AI dénonce les représailles sanglantes et les disparitions

Londres/Berne/Kigali, 19février(APIC) Au Rwanda, représailles sanglantes,

assassinats et disparitions sont plus que jamais à l’ordre du jour, dénonce

l’organisation de défense des droits de l’homme « Amnesty International »,

dans un communiqué publié mercredi à Londres et à Berne.

Ces tueries – qui ont certainement déjà fait plusieurs centaines de

morts depuis le début de l’année – sont le fait de l’Armée patriotique

rwandaise APR sous les ordres du gouvernement en place à Kigali, ainsi que

de civils armés, ex-membres des FAR, les forces armées rwandaises de l’ancien régime, ou des milices hutus Interahamwe. Des rescapés du génocide de

1994 ont participé aussi à des massacres de réfugiés de retour du Zaïre.

Le rapport d’Amnesty International se base sur les constatations effectuées sur place par une mission d’enquête d’AI qui vient de rentrer du

Rwanda. AI souligne que depuis le retour forcé au Rwanda en novembre et décembre dernier de plus d’un million de réfugiés en provenance du Zaïre et

de la Tanzanie, les cas de violations de droits de l’homme au Rwanda ont

augmenté de façon significative.

La délégation d’AI relève une augmentation notoire des exécutions extrajudiciaires commises par l’Armée patriotique rwandaise, en particulier dans

le cadre de mesures de représailles. A ces assassinats commis par les troupes gouvernementales s’ajoutent les massacres indiscriminés de civils par

des bandes armées, vraisemblablement composées d’ex-membres des FAR et des

Interahamwe.

La majorité des victimes: des civils désarmés

Les meurtres de Hutus par des Tutsis et la pratique des « disparitions »

sont aujourd’hui monnaie courante, affirme AI. Ainsi, le 25 janvier à Kinigi, dans la région de Ruhengeri, dans le nord-ouest du pays, au moins 20

Tutsis ont été massacrés vraisemblablement par des soldats de l’ancienne

armée rwandaise. Le lendemain, en guise de représailles, 140 personnes ont

été tuées par des Tutsis armés, sans que les soldats de l’APR présents dans

la zone n’interviennent pour protéger les victimes.

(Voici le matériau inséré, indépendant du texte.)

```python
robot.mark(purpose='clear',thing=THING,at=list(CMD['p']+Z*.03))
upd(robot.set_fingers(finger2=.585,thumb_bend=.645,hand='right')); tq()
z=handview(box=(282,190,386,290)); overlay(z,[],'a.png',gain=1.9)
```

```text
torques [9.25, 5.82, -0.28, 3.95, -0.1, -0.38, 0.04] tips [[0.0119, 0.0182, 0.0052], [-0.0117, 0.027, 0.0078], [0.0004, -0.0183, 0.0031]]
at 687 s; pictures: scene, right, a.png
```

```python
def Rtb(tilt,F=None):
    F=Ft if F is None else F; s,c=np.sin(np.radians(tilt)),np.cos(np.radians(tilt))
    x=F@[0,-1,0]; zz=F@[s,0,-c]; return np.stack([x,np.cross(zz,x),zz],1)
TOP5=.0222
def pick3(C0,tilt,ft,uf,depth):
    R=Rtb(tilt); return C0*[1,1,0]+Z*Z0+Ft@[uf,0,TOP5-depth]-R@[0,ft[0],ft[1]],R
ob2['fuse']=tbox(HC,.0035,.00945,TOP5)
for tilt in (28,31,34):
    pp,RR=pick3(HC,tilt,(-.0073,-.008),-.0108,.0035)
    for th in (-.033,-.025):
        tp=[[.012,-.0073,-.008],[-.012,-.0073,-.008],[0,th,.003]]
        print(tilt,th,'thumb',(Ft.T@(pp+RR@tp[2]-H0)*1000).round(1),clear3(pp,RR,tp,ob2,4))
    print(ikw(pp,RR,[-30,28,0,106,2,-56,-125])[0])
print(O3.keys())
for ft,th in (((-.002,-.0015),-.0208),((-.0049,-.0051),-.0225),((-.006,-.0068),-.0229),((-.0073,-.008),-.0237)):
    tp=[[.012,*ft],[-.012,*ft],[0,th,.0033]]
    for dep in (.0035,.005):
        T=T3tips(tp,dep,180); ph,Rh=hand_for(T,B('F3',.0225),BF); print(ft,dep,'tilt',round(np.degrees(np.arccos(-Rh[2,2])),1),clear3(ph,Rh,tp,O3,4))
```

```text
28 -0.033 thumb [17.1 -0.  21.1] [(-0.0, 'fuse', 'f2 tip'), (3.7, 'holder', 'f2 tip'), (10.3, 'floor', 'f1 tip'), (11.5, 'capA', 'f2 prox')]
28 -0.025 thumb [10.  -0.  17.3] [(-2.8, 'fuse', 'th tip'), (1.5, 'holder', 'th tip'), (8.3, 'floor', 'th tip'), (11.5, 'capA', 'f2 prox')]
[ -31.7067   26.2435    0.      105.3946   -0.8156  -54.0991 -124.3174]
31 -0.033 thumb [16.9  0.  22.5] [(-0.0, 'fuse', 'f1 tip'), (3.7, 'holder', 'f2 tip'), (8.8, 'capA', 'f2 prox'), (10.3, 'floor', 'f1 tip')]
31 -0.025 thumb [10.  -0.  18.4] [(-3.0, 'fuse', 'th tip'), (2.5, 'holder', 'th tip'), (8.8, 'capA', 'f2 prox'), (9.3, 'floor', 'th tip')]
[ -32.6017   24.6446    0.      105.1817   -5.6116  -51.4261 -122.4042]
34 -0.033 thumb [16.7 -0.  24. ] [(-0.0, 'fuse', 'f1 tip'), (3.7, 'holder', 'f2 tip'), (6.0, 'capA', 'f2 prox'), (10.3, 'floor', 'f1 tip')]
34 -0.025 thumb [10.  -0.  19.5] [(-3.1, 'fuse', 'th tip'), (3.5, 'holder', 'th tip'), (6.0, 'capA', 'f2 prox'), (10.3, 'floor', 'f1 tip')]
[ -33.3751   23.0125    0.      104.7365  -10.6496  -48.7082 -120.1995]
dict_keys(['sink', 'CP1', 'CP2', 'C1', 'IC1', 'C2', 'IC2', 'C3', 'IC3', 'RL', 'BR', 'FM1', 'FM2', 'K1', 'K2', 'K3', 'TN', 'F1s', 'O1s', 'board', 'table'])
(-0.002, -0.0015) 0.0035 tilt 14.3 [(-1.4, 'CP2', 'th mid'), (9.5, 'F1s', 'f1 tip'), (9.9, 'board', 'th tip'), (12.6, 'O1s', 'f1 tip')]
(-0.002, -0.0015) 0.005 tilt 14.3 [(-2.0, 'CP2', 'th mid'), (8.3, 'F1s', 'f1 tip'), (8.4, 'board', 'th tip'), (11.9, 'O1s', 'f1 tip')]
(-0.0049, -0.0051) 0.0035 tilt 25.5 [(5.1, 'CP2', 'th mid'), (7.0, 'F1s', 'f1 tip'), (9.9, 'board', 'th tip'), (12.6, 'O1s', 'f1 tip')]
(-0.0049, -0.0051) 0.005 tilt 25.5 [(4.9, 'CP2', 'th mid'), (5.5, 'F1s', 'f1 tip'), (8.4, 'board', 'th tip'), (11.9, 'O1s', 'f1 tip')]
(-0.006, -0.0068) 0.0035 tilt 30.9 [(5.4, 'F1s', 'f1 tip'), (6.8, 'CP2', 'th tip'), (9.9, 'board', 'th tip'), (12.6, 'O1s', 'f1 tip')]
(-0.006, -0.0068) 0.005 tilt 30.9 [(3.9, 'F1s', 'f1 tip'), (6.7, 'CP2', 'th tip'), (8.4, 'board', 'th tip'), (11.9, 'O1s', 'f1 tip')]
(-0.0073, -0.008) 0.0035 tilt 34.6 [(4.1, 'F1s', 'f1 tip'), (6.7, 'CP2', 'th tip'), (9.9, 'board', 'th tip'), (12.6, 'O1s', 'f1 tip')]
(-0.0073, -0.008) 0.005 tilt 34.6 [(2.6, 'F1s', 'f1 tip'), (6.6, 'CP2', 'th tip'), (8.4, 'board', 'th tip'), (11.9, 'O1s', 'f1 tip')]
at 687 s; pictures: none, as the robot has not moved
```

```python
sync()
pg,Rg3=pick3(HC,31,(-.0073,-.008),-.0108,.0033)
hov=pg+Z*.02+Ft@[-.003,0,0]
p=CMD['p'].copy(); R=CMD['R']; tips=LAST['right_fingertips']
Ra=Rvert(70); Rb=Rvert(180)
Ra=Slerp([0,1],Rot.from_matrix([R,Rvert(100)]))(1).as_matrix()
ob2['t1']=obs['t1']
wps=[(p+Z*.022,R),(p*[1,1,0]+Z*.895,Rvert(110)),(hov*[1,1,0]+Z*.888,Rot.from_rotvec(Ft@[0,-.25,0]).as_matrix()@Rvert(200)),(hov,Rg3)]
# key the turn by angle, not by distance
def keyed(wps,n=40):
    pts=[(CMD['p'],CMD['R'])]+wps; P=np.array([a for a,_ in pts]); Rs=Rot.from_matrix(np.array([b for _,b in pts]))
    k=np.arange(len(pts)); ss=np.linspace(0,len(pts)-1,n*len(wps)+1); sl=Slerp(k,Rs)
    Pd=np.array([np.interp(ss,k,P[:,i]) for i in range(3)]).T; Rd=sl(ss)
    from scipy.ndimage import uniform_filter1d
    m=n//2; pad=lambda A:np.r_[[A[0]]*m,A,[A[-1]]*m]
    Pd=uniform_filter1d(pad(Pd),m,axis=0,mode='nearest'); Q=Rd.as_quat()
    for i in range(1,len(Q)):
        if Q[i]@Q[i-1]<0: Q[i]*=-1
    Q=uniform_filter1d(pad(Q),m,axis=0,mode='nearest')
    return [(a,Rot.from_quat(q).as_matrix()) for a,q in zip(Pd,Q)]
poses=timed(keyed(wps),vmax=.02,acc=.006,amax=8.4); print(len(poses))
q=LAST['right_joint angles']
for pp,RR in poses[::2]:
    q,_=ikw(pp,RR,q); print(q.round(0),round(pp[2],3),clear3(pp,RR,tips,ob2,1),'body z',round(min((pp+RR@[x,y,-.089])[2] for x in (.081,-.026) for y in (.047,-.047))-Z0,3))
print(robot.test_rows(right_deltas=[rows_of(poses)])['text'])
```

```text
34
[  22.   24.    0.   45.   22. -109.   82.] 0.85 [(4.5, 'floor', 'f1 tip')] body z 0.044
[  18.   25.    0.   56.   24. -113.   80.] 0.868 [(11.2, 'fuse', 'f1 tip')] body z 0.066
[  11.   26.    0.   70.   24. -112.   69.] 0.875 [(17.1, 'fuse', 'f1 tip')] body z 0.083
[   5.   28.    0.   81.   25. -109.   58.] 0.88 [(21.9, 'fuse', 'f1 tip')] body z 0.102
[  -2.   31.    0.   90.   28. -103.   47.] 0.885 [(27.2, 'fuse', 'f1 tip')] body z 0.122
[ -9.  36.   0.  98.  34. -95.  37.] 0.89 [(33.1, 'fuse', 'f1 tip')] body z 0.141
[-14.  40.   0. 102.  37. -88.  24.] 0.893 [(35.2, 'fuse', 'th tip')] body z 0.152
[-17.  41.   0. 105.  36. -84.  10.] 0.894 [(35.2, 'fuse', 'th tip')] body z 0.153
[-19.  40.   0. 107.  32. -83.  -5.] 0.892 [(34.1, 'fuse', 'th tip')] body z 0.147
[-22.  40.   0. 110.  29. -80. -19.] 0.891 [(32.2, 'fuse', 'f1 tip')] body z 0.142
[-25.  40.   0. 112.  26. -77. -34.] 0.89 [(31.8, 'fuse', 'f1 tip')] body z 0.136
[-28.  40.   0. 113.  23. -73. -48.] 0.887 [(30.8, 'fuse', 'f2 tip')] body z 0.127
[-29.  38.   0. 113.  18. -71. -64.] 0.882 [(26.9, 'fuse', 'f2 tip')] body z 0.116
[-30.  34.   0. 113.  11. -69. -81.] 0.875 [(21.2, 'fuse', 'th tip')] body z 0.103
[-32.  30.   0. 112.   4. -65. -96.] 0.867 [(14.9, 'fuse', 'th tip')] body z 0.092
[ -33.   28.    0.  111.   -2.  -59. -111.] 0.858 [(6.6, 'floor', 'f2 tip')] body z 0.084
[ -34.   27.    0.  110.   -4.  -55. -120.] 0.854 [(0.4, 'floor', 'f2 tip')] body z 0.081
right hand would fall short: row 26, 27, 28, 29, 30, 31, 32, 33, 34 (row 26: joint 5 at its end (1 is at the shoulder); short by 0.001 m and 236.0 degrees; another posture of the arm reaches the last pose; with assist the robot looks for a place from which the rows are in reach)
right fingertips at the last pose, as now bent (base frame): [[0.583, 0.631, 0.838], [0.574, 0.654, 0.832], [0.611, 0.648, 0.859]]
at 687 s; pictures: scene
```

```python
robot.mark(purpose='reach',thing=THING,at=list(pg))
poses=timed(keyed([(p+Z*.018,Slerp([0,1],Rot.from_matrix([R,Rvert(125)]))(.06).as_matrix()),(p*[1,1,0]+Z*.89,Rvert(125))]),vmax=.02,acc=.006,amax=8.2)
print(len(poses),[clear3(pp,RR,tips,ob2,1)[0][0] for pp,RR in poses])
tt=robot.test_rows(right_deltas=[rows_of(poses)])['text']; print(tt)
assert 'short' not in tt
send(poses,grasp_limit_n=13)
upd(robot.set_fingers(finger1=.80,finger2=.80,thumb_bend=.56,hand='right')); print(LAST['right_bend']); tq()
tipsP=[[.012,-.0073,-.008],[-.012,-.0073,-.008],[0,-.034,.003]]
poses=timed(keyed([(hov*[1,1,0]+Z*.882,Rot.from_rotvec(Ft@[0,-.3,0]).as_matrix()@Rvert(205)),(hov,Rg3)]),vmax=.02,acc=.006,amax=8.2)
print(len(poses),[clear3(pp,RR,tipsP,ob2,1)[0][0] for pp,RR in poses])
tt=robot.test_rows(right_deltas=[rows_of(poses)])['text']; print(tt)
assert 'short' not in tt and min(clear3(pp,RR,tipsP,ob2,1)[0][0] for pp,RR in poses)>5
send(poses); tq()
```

Les délégués d’Amnesty International affirment qu’au Rwanda, on assiste

quasiment chaque jour à des règlements de compte sanglants, surtout dans

les régions nord et ouest. La majorité des victimes sont des civils désarmés, dont des enfants. La récente escalade de la violence est liée au retour au pays de plus d’un million de réfugiés, dont nombre d’entre eux sont

soupçonnés d’avoir pris part au génocide perpétré en 1994 contre les Tutsis

et les Hutus modérés.

Plusieurs membres des ex-FAR, récemment rentrés du Zaïre, ont été assassinés, dans certains cas alors qu’ils étaient détenus, dans d’autres cas

dans leur propre maison. Plusieurs ont été tués avec les membres de leur

famille, femmes et enfants compris.

Des organisations internationales dans le collimateur

AI affirme que la peur est très sensible aujourd’hui au Rwanda; les gens

n’osent plus voyager dans certaines régions. Des cas de meurtres non

éclaircis et de « disparitions » sont même signalés dans la capitale Kigali.

Les organisations internationales sont également dans le collimateur des

tueurs: 5 observateurs de l’ONU chargés des droits de l’homme ont été assassinés le 4 février dernier à Cyangugu, dans le sud-ouest du pays.

Les attaques délibérées contre les ONG nationales et internationales les

dissuadent d’enquêter dans certaines régions sur les violations des droits

de l’homme. AI craint que ce ne soit là le début d’une situation dangereuse

dans laquelle on pourra assassiner sans témoins des civils sans défense.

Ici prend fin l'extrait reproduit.